Gaande de jaren zijn de ruzies gekomen. Pas relatief laat in onze relatie, ik was niet van de ruzie, Jeroen ook niet, maar ontkomen deden we er niet aan. Als Jeroen ergens flink geirriteerd over was, zei hij dat. En dan wilde ik rustig erover praten. In har-mo-nie. Maar dat wakkerde alleen maar meer aan bij hem en werd hij bozer van mijn ik-wil-rustig-blijven-houding. Nu ik iemand heb ervaren die datzelfde deed bij mij als ik bij Jeroen, snap ik zijn frustratie maar al te goed… Er MOET af en toe geknald worden. Grenzen gesteld worden.

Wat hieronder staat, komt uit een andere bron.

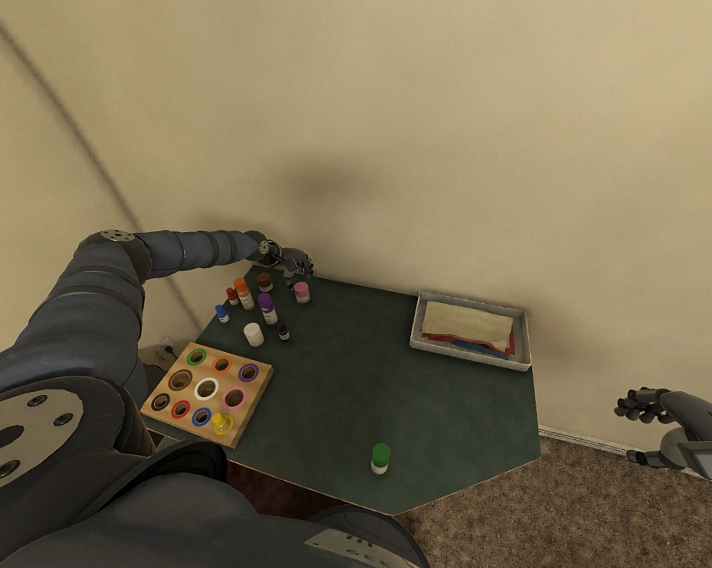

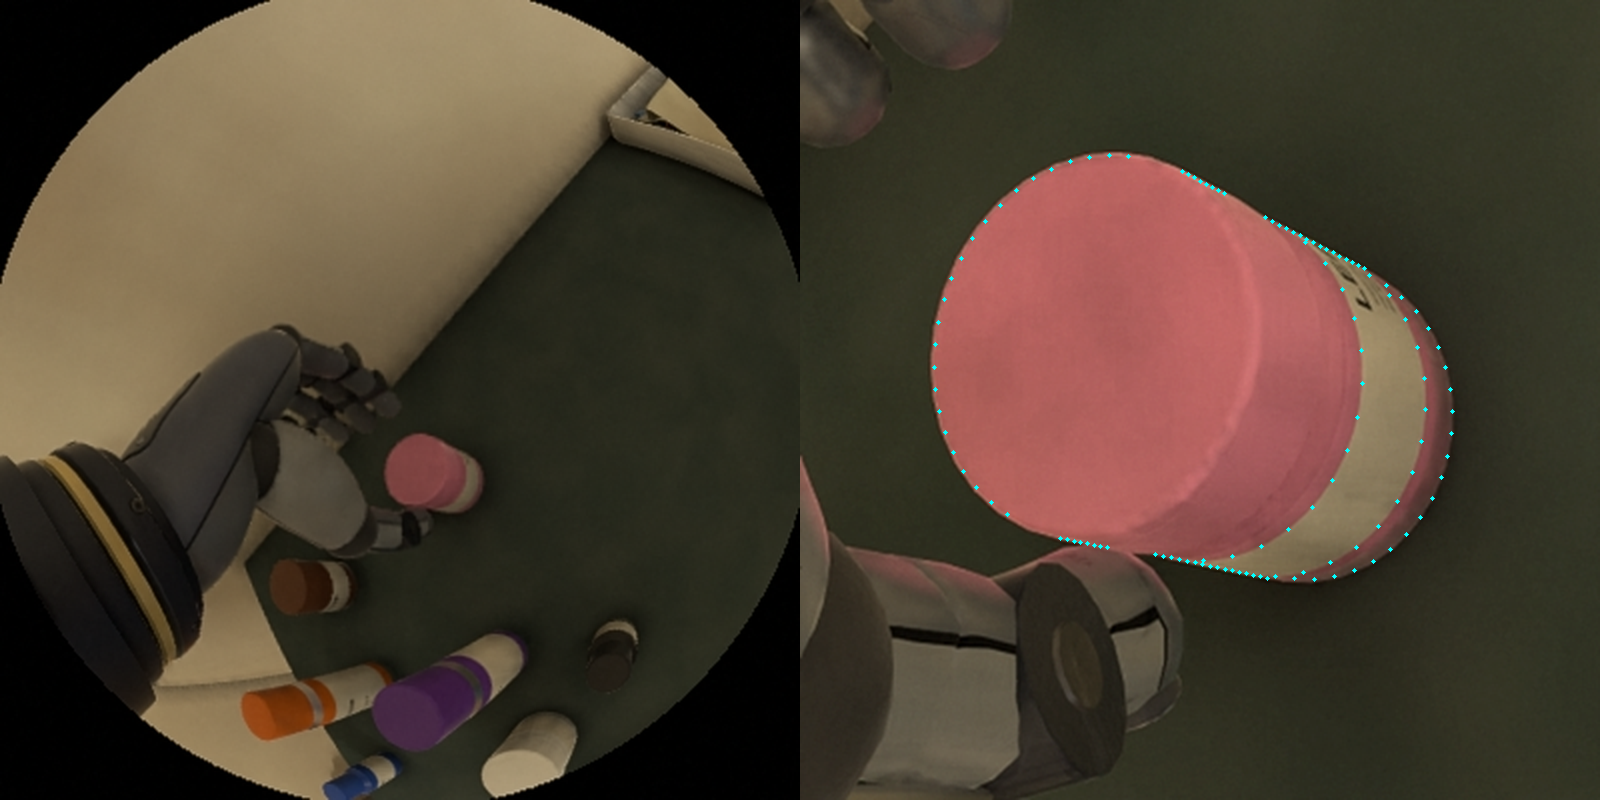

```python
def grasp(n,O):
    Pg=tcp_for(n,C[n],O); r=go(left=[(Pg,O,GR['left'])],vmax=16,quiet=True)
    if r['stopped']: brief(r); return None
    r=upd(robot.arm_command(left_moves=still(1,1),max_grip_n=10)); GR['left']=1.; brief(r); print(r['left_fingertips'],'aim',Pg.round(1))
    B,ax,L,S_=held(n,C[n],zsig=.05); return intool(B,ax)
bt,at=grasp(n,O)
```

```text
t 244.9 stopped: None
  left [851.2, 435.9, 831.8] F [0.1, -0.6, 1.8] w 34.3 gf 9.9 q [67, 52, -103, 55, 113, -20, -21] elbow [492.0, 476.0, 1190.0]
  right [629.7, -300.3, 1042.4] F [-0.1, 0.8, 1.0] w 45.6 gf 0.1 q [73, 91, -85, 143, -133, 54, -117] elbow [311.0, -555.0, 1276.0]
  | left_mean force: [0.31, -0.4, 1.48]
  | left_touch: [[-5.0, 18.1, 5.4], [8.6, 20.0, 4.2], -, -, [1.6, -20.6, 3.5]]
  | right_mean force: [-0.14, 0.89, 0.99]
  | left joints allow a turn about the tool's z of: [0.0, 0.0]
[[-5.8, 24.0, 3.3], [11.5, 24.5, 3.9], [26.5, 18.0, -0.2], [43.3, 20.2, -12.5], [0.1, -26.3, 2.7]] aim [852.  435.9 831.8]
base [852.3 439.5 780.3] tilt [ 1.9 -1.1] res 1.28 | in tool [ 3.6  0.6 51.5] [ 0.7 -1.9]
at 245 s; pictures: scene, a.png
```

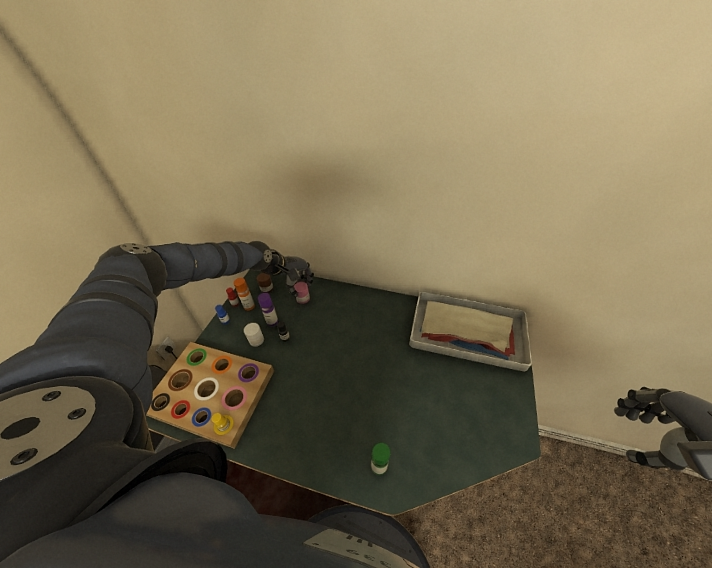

Ik heb dus niet geleerd om ruzie te maken en ALS ik dan voelde dat ik boos werd, ontplofte ik ook meteen. Ik kon het niet reguleren. En kan dat nog steeds niet. Ik vreet mezelf van binnen op, word bozer en bozer omdat ik me niet gehoord of begrepen voel en dan bljift het binnen TOT….. En dan barst te bom. Dan sla ik met deuren en schreeuw ik. En in een later stadium kwam er ook schelden bij. Ik weet dat dat niet de manier is, al helemaal niet om nader tot elkaar te komen (of niet, maar dan zou het ook oke moeten zijn), maar ik heb nog geen methode gevonden om het niet tot dat punt van ontploffen te laten komen. Uiteindelijk ben je altijd verantwoordelijk voor je eigen gevoel, niet een ander. Een ander triggert alleen maar iets in je wat er al zit. Dus een vinger wijzen naar de ander is niet aan de orde. Naar jezelf kijken is het uitgangspunt. Wat raakt de ander in mij dat ik reageer zoals ik reageer? En daarmee aan de slag gaan.

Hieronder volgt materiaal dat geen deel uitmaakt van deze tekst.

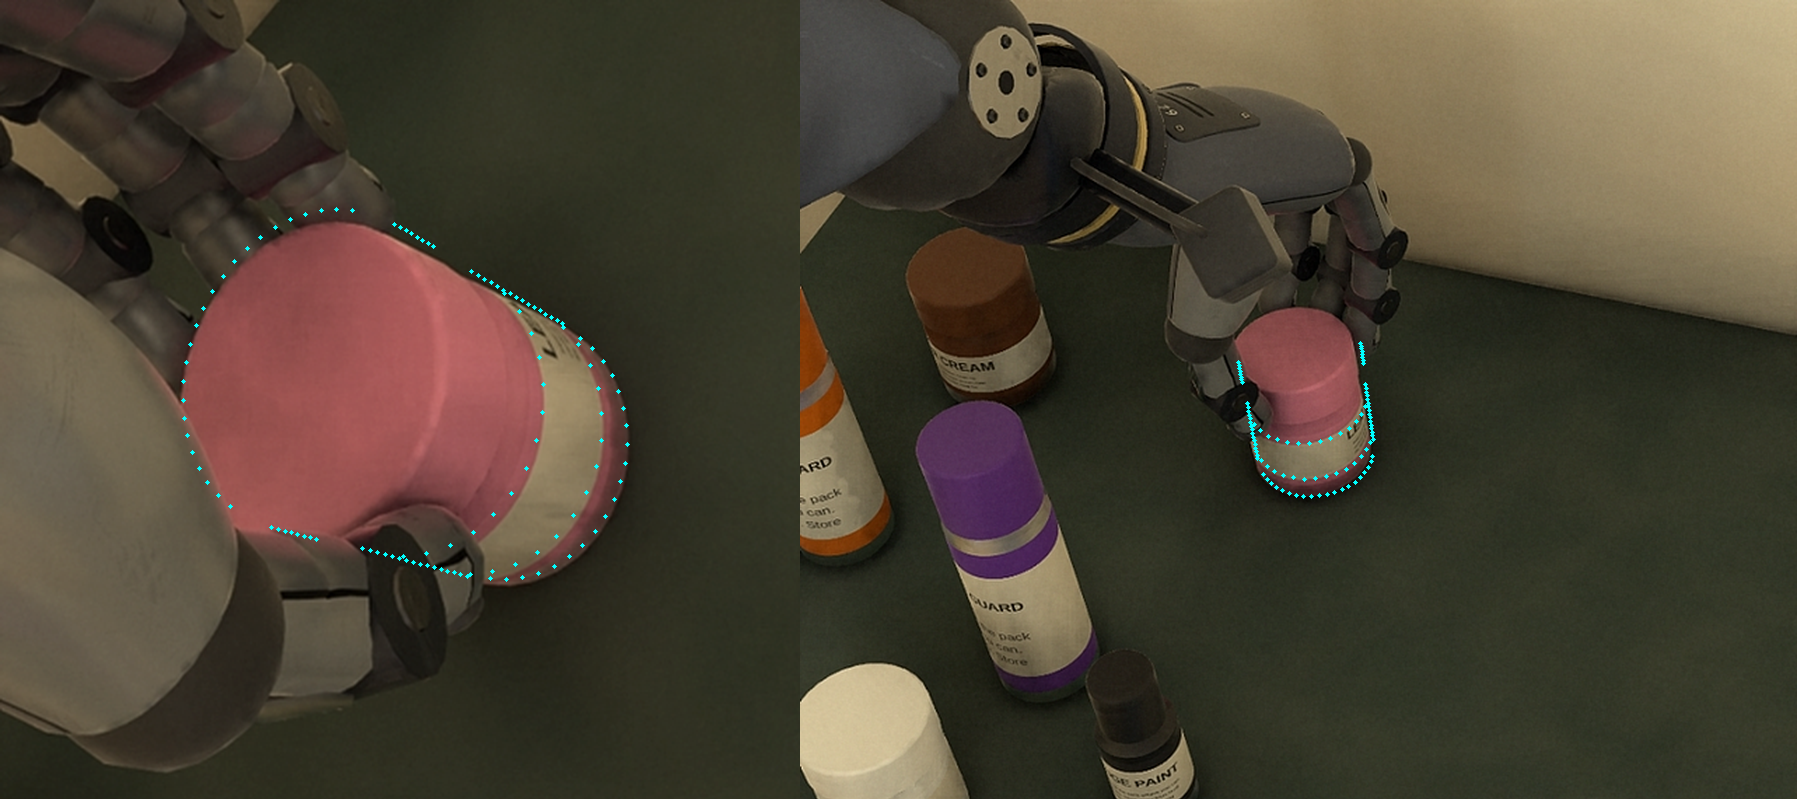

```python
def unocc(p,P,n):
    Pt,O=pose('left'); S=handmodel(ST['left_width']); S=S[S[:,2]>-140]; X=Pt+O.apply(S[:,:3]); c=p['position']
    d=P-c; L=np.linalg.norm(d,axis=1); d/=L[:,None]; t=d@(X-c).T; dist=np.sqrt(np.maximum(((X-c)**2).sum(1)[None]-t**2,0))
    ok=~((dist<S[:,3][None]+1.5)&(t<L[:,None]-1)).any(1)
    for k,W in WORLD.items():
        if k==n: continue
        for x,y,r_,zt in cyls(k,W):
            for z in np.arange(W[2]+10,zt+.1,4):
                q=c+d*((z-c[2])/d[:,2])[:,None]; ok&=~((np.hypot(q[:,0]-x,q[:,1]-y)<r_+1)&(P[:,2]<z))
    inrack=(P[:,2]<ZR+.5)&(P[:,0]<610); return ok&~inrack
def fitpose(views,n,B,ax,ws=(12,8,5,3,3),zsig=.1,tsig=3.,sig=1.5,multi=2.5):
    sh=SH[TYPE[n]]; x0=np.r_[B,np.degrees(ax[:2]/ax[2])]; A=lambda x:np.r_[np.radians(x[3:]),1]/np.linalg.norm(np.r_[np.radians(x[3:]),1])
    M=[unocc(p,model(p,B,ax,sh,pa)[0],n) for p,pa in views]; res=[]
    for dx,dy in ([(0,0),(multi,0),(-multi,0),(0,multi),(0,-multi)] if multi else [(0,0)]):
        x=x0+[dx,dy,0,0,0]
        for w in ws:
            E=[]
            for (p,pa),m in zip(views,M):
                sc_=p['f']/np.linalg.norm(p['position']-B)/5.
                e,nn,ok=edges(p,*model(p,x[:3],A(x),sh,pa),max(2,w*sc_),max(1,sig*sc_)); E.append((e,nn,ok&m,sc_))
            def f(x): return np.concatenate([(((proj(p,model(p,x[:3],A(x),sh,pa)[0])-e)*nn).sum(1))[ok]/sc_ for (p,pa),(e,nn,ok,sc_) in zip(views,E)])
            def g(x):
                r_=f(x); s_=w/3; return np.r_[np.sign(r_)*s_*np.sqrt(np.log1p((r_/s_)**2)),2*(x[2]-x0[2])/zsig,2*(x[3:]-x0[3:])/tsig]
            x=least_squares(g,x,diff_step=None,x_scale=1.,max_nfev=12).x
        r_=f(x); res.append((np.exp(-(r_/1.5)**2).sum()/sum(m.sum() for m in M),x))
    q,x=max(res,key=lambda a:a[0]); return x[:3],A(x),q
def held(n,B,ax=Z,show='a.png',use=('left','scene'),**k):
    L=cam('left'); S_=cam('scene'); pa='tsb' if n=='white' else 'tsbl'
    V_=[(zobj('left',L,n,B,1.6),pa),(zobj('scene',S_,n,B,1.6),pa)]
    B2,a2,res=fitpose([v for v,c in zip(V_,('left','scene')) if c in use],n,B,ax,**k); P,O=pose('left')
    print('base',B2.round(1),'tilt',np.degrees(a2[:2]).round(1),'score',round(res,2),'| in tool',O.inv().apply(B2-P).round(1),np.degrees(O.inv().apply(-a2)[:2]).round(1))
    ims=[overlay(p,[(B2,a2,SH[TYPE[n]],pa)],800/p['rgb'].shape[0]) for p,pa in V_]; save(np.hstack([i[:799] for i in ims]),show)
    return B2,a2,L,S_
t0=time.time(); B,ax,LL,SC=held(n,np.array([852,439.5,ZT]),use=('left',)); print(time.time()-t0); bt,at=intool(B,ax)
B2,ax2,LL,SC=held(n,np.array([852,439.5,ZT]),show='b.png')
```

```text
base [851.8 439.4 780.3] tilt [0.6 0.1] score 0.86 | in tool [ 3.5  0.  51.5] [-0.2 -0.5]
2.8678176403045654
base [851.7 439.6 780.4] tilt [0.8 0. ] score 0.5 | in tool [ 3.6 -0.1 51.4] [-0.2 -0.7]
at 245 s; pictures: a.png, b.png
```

De dag dat Jeroen het huis uit zou gaan, omdat we gingen LAT-ten, maakte hij het bont. Een issue wat bij ons al jaren aan de orde was, kwam ook die dag weer tot uiting. JUIST op die dag. Terwijl die dag moeilijk was. We gingen apart wonen. Ik kwam thuis uit de stad en de ellende begon. Ik ben toen ZO, ZO boos geworden, dat ik alle deuren in het huis 1 voor 1 keihard dichtgesmeten heb, de ramen trilden, ik schreeuwde, hem uitschold voor van alles en nog wat, waarna ik naar de keuken liep, een pak macaroni pakte en die door de woonkamer smeet. Ik-was-zoooooo-boos :'(. Daarna ging ik trillend op het balkon zitten en huilde. Woe-DEND was ik. Jeroen kwam naar het balkon toe, totaal in shock. Want ZO erg had ie me nog niet mee gemaakt. Hij begreep mijn woede. Maar die had ie t.a.v. deze issue al vaker begrepen, dus helpen deed dat niet. Ons afscheid die avond was niet fijn. Door wat er die dag gebeurd was en omdat er zoveel dingen speelden tussen ons, het niet goed ging.
En zo gebeurde het dat ik zelfs tot na Jeroen’s dood, de buisjes macaroni nog terug vond in huis. Als ik tegenwoordig macaroni eet, dan is altijd het eerste waar ik aan denk die enorme ruzie. De dag dat ie uit huis ging. Het verdriet van hoe het verder met ons zou gaan. En wat uiteindelijk niet meer aan de orde was, omdat ie dood ging, 4.5 maanden later. Daar stond ik dan. Met een buisje macaroni in m’n hand.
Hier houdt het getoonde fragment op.